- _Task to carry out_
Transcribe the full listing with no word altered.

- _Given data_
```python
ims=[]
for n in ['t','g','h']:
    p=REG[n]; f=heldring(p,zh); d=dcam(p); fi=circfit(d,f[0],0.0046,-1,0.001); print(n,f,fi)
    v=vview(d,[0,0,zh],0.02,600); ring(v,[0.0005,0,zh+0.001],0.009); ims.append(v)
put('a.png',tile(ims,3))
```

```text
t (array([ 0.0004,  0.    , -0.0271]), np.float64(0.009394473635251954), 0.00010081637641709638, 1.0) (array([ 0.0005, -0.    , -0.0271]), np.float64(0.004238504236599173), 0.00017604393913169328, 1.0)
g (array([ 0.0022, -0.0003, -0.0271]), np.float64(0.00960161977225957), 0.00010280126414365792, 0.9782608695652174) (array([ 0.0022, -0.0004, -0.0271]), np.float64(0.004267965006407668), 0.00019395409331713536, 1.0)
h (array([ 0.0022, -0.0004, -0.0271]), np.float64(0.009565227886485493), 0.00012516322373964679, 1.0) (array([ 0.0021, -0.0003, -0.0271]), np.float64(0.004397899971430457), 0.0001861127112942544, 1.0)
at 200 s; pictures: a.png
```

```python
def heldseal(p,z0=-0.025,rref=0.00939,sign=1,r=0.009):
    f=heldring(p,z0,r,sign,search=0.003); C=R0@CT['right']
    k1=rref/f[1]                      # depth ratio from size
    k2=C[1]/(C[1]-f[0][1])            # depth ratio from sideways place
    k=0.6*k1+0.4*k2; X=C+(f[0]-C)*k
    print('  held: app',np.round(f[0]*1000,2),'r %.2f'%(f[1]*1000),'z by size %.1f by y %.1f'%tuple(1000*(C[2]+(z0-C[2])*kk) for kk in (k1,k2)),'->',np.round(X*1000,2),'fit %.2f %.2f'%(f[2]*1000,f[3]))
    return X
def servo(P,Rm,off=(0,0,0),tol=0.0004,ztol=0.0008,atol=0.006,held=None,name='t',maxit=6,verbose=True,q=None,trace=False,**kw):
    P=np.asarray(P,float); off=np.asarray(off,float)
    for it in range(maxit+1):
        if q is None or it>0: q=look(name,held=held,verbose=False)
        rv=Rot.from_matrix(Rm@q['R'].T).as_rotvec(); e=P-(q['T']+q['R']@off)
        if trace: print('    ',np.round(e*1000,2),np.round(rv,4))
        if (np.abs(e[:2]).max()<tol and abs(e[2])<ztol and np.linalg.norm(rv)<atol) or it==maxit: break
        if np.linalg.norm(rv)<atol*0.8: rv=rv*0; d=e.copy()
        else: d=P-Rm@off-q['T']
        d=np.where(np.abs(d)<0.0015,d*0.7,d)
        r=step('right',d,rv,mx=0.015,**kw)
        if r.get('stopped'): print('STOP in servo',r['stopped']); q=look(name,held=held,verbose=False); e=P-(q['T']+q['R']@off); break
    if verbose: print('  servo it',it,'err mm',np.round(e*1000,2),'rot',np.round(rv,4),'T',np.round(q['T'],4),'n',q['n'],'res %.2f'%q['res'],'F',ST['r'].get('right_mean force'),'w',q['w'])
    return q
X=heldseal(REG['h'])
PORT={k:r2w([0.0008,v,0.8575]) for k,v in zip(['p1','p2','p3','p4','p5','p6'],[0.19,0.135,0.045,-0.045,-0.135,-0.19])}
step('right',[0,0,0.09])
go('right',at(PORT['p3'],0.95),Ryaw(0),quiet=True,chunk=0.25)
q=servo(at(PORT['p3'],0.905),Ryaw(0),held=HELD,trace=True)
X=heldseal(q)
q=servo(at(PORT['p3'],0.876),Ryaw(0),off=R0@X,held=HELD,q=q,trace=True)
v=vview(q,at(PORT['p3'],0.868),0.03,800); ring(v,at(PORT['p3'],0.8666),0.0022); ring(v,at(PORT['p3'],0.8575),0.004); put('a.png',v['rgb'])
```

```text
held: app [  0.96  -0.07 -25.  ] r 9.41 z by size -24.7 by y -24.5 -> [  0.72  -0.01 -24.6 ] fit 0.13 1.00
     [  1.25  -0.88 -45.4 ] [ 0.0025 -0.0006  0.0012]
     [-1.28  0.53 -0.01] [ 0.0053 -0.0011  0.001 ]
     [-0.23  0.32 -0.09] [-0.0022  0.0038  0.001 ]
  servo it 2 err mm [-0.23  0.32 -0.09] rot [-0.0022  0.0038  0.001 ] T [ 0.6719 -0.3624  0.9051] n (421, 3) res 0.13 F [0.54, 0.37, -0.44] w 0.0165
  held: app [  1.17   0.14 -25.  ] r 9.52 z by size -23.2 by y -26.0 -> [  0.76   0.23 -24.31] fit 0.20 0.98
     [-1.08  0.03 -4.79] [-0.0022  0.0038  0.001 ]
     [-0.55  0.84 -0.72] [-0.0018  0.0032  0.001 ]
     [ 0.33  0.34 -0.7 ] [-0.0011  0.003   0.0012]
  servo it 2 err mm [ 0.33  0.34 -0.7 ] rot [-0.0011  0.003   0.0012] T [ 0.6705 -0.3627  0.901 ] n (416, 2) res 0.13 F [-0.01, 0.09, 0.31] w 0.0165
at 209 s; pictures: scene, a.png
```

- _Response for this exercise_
```python
ims=[]
for n in ['t','g','h']:
    p=REG[n]; f=heldring(p,zh); d=dcam(p); fi=circfit(d,f[0],0.0046,-1,0.001); print(n,f,fi)
    v=vview(d,[0,0,zh],0.02,600); ring(v,[0.0005,0,zh+0.001],0.009); ims.append(v)
put('a.png',tile(ims,3))
```

```text
t (array([ 0.0004,  0.    , -0.0271]), np.float64(0.009394473635251954), 0.00010081637641709638, 1.0) (array([ 0.0005, -0.    , -0.0271]), np.float64(0.004238504236599173), 0.00017604393913169328, 1.0)
g (array([ 0.0022, -0.0003, -0.0271]), np.float64(0.00960161977225957), 0.00010280126414365792, 0.9782608695652174) (array([ 0.0022, -0.0004, -0.0271]), np.float64(0.004267965006407668), 0.00019395409331713536, 1.0)
h (array([ 0.0022, -0.0004, -0.0271]), np.float64(0.009565227886485493), 0.00012516322373964679, 1.0) (array([ 0.0021, -0.0003, -0.0271]), np.float64(0.004397899971430457), 0.0001861127112942544, 1.0)
at 200 s; pictures: a.png
```

```python
def heldseal(p,z0=-0.025,rref=0.00939,sign=1,r=0.009):
    f=heldring(p,z0,r,sign,search=0.003); C=R0@CT['right']
    k1=rref/f[1]                      # depth ratio from size
    k2=C[1]/(C[1]-f[0][1])            # depth ratio from sideways place
    k=0.6*k1+0.4*k2; X=C+(f[0]-C)*k
    print('  held: app',np.round(f[0]*1000,2),'r %.2f'%(f[1]*1000),'z by size %.1f by y %.1f'%tuple(1000*(C[2]+(z0-C[2])*kk) for kk in (k1,k2)),'->',np.round(X*1000,2),'fit %.2f %.2f'%(f[2]*1000,f[3]))
    return X
def servo(P,Rm,off=(0,0,0),tol=0.0004,ztol=0.0008,atol=0.006,held=None,name='t',maxit=6,verbose=True,q=None,trace=False,**kw):
    P=np.asarray(P,float); off=np.asarray(off,float)
    for it in range(maxit+1):
        if q is None or it>0: q=look(name,held=held,verbose=False)
        rv=Rot.from_matrix(Rm@q['R'].T).as_rotvec(); e=P-(q['T']+q['R']@off)
        if trace: print('    ',np.round(e*1000,2),np.round(rv,4))
        if (np.abs(e[:2]).max()<tol and abs(e[2])<ztol and np.linalg.norm(rv)<atol) or it==maxit: break
        if np.linalg.norm(rv)<atol*0.8: rv=rv*0; d=e.copy()
        else: d=P-Rm@off-q['T']
        d=np.where(np.abs(d)<0.0015,d*0.7,d)
        r=step('right',d,rv,mx=0.015,**kw)
        if r.get('stopped'): print('STOP in servo',r['stopped']); q=look(name,held=held,verbose=False); e=P-(q['T']+q['R']@off); break
    if verbose: print('  servo it',it,'err mm',np.round(e*1000,2),'rot',np.round(rv,4),'T',np.round(q['T'],4),'n',q['n'],'res %.2f'%q['res'],'F',ST['r'].get('right_mean force'),'w',q['w'])
    return q
X=heldseal(REG['h'])
PORT={k:r2w([0.0008,v,0.8575]) for k,v in zip(['p1','p2','p3','p4','p5','p6'],[0.19,0.135,0.045,-0.045,-0.135,-0.19])}
step('right',[0,0,0.09])
go('right',at(PORT['p3'],0.95),Ryaw(0),quiet=True,chunk=0.25)
q=servo(at(PORT['p3'],0.905),Ryaw(0),held=HELD,trace=True)
X=heldseal(q)
q=servo(at(PORT['p3'],0.876),Ryaw(0),off=R0@X,held=HELD,q=q,trace=True)
v=vview(q,at(PORT['p3'],0.868),0.03,800); ring(v,at(PORT['p3'],0.8666),0.0022); ring(v,at(PORT['p3'],0.8575),0.004); put('a.png',v['rgb'])
```

```text
held: app [  0.96  -0.07 -25.  ] r 9.41 z by size -24.7 by y -24.5 -> [  0.72  -0.01 -24.6 ] fit 0.13 1.00
     [  1.25  -0.88 -45.4 ] [ 0.0025 -0.0006  0.0012]
     [-1.28  0.53 -0.01] [ 0.0053 -0.0011  0.001 ]
     [-0.23  0.32 -0.09] [-0.0022  0.0038  0.001 ]
  servo it 2 err mm [-0.23  0.32 -0.09] rot [-0.0022  0.0038  0.001 ] T [ 0.6719 -0.3624  0.9051] n (421, 3) res 0.13 F [0.54, 0.37, -0.44] w 0.0165
  held: app [  1.17   0.14 -25.  ] r 9.52 z by size -23.2 by y -26.0 -> [  0.76   0.23 -24.31] fit 0.20 0.98
     [-1.08  0.03 -4.79] [-0.0022  0.0038  0.001 ]
     [-0.55  0.84 -0.72] [-0.0018  0.0032  0.001 ]
     [ 0.33  0.34 -0.7 ] [-0.0011  0.003   0.0012]
  servo it 2 err mm [ 0.33  0.34 -0.7 ] rot [-0.0011  0.003   0.0012] T [ 0.6705 -0.3627  0.901 ] n (416, 2) res 0.13 F [-0.01, 0.09, 0.31] w 0.0165
at 209 s; pictures: scene, a.png
```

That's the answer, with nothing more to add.